It’s a story that’s been told hundreds if not thousands of times at farm meetings in Western Canada.
Two determined and creative plant breeders, Baldur Stefansson and Keith Downey, transformed an insignificant oilseed crop into a juggernaut that now contributes $20 billion annually to the nation’s economy and employs 250,000 Canadians.
The canola story is a fantastic tale and certainly worth retelling. However, the basic research behind canola is now four decades old.
At some point, farmers, industry employees and agricultural scientists may tire of the tale and ask the obvious question: what’s next?
Will Canada ever develop another canola or deliver a discovery that revolutionizes global agriculture?
Wilf Keller, president and chief executive officer of Ag-West Bio, which helps move agricultural research to market, is doubtful. Considering the current state of Canadian agricultural science, he thinks the canola story will not be duplicated.
“It’s unlikely,” said Keller, who was an Agriculture Canada research scientist for 17 years and president of Genome Prairie from 2008-12.
He said Canada could deliver another transformative discovery, but the existing system doesn’t support revolutionary science.
“The canola story was a 20 to 25 year work plan. There was a vision to achieve that and the patience to achieve that,” he said.

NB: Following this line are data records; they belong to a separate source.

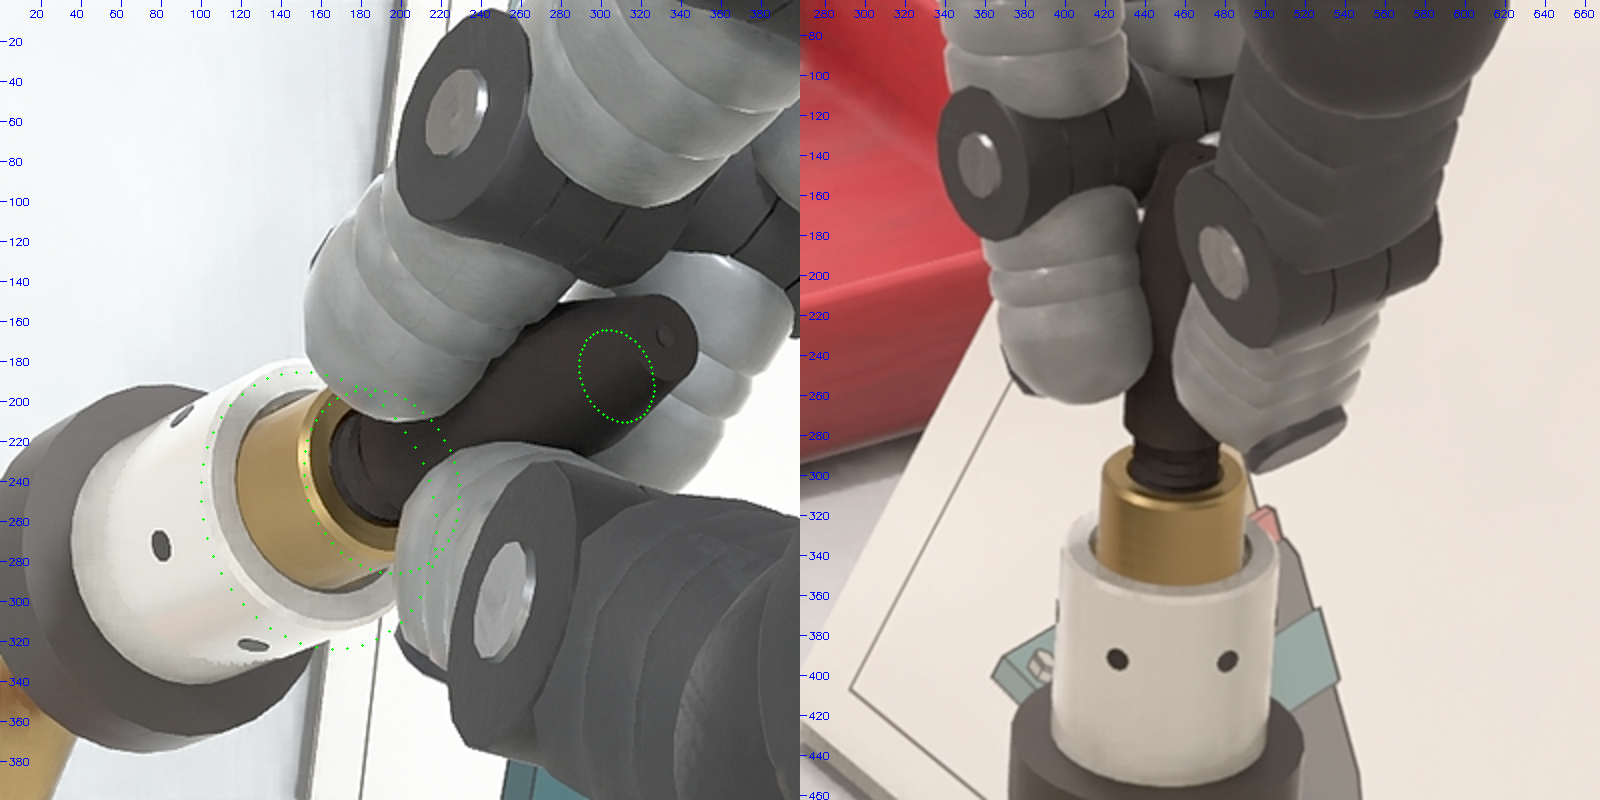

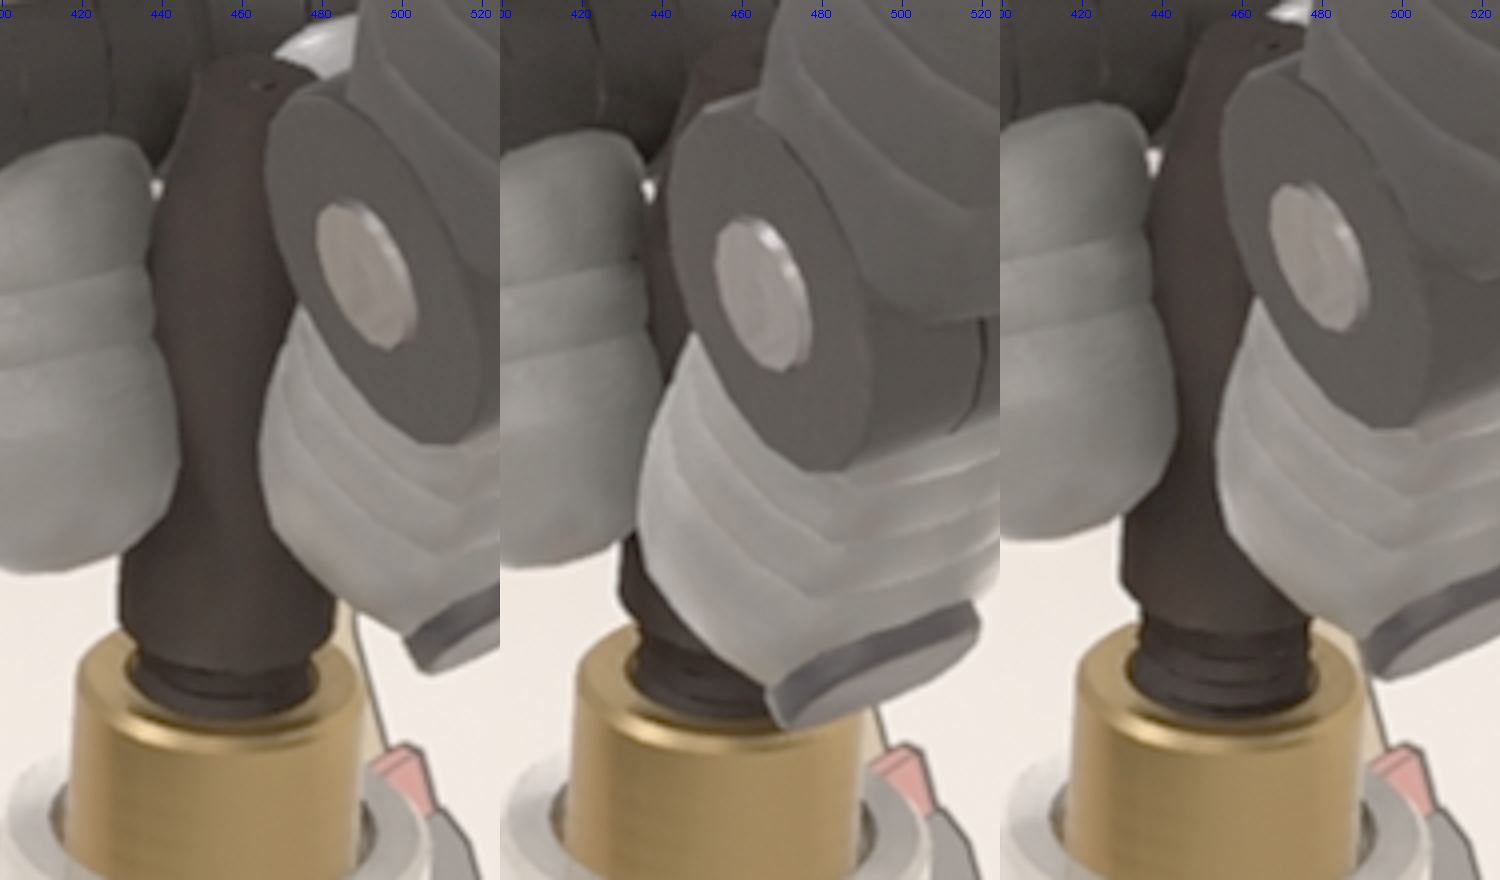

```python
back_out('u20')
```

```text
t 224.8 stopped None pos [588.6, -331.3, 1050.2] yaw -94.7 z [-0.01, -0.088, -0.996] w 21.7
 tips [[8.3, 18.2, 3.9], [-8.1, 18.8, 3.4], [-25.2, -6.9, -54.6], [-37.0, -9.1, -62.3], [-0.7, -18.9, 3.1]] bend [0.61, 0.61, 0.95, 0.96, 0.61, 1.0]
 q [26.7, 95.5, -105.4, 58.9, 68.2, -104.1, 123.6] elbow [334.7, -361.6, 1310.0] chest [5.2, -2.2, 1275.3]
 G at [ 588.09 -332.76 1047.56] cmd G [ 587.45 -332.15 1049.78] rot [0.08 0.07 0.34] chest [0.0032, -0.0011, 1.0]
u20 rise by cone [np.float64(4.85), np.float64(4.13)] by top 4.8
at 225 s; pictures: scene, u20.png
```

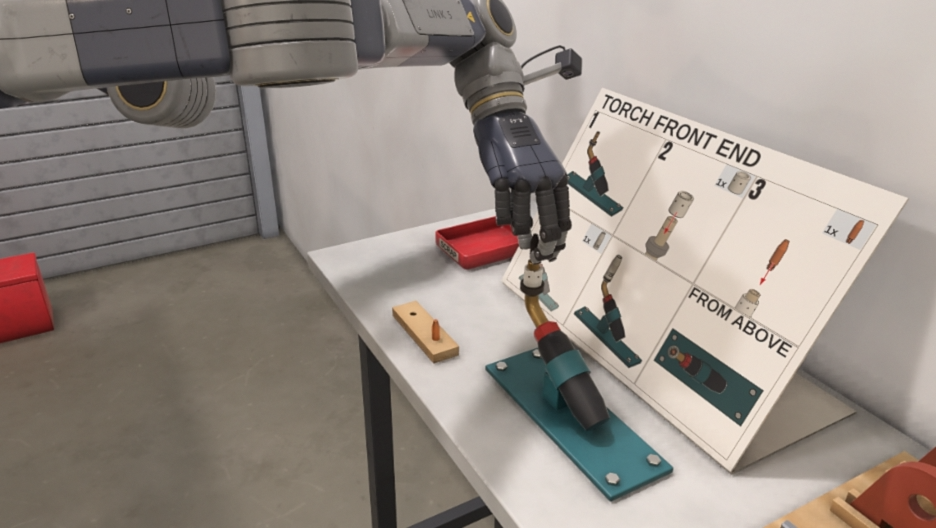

“We are much more project oriented now. There’s shorter-term funding available for projects, as opposed to longer-term funding for what I would call programs or strategies.”
Agriculture Canada scientists who spoke off the record said Keller’s assessment is correct. Most research is funded for three years with no guarantee of renewal when the project ends.
As well, almost all research requires an industry partner, and scientific goals sink to the lowest priority when too many players are at the table.
It’s nearly impossible under those conditions to deliver groundbreaking science.
Allen Good, a University of Alberta plant scientist, agreed that funding bodies, government and companies are fixated on “incremental” re-search.
“If you want to ask, ‘can we create another canola,’ the answer is if we keep funding things the way we do, clearly not,” said Good, who studies nitrogen use efficiency in plants and biological nitrogen fixation.
Funders who are obsessed with the now have no sense of visionary, groundbreaking science, Good added. “(If) you talk to some senior guy in Genome Canada … he says, ‘I read about that (research) in the Globe and Mail, it’s got to be a good idea to fund,’ ” he said.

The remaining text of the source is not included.